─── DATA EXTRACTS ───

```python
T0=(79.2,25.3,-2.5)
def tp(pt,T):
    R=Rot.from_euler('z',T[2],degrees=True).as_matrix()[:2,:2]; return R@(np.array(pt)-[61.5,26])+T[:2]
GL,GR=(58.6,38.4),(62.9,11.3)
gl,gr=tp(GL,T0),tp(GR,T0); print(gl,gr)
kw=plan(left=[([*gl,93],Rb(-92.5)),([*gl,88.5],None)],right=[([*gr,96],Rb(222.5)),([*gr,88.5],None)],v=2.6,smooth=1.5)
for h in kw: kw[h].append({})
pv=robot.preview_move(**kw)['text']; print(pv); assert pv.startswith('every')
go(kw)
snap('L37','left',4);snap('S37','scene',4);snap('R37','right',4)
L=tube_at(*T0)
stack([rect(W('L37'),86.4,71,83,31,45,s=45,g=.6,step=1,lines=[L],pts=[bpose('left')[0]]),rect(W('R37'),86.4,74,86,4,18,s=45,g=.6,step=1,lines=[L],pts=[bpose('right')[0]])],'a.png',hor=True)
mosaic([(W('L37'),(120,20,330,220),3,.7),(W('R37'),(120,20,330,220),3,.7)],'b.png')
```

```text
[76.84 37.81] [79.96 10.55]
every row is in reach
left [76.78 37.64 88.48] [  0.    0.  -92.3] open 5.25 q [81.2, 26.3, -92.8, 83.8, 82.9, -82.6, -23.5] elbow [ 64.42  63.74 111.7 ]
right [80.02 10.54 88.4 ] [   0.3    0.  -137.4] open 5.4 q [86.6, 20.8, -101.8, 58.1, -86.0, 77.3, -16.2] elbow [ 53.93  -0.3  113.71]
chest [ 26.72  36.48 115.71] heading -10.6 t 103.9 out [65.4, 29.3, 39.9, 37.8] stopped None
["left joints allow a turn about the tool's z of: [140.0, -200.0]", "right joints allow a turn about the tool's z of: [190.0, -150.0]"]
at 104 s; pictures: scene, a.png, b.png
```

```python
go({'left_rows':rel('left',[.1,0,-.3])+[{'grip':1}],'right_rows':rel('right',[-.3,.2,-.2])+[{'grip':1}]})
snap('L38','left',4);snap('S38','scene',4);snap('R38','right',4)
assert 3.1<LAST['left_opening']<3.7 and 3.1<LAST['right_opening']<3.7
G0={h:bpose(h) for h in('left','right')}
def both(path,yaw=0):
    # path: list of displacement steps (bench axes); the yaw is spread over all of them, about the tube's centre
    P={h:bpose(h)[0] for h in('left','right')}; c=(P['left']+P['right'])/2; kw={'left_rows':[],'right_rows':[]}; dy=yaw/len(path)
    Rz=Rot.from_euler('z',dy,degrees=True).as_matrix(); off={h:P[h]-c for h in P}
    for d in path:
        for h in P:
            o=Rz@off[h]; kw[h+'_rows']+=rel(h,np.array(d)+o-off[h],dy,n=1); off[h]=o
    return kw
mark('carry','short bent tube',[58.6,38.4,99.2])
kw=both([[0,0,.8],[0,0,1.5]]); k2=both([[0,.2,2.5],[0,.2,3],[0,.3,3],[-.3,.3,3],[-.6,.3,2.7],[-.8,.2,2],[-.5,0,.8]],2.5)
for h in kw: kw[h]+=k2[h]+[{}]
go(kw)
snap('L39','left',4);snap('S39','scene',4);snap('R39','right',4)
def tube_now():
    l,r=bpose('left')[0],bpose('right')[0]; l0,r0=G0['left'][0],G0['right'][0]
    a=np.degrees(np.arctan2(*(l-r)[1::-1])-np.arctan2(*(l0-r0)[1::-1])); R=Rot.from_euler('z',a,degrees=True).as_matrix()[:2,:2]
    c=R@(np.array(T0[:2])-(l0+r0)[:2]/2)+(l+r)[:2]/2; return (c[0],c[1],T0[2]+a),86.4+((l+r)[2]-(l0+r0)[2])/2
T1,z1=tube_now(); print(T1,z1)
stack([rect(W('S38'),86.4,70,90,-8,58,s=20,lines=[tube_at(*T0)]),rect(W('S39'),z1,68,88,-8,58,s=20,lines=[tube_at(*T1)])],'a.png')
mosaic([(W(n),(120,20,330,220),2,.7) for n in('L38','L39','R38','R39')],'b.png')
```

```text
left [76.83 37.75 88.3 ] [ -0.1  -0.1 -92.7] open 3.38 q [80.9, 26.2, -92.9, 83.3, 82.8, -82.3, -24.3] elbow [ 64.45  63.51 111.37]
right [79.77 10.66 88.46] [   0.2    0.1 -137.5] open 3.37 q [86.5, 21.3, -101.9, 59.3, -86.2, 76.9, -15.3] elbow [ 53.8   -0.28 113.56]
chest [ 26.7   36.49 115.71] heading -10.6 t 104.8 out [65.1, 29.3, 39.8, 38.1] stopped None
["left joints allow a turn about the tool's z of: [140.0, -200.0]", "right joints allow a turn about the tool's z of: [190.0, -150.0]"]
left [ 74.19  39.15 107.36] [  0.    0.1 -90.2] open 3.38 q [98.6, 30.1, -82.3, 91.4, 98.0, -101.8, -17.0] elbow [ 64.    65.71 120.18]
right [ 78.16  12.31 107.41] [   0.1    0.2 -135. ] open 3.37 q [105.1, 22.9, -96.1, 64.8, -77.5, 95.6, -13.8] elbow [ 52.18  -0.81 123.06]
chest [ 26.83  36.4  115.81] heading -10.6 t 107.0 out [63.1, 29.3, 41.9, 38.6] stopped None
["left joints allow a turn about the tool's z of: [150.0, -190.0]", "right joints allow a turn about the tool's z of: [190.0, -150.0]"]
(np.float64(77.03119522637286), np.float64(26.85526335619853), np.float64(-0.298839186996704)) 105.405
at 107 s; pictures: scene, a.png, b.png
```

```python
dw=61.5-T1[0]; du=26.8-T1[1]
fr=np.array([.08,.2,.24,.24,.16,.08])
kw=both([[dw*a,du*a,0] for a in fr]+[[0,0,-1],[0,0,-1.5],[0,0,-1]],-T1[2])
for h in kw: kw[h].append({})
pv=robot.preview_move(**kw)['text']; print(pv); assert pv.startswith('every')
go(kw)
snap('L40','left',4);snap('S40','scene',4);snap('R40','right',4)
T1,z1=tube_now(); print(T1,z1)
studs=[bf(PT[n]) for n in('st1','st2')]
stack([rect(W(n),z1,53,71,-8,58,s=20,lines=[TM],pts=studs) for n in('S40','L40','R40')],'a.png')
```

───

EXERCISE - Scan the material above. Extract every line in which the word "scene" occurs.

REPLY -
snap('L37','left',4);snap('S37','scene',4);snap('R37','right',4)
at 104 s; pictures: scene, a.png, b.png
snap('L38','left',4);snap('S38','scene',4);snap('R38','right',4)
snap('L39','left',4);snap('S39','scene',4);snap('R39','right',4)
at 107 s; pictures: scene, a.png, b.png
snap('L40','left',4);snap('S40','scene',4);snap('R40','right',4)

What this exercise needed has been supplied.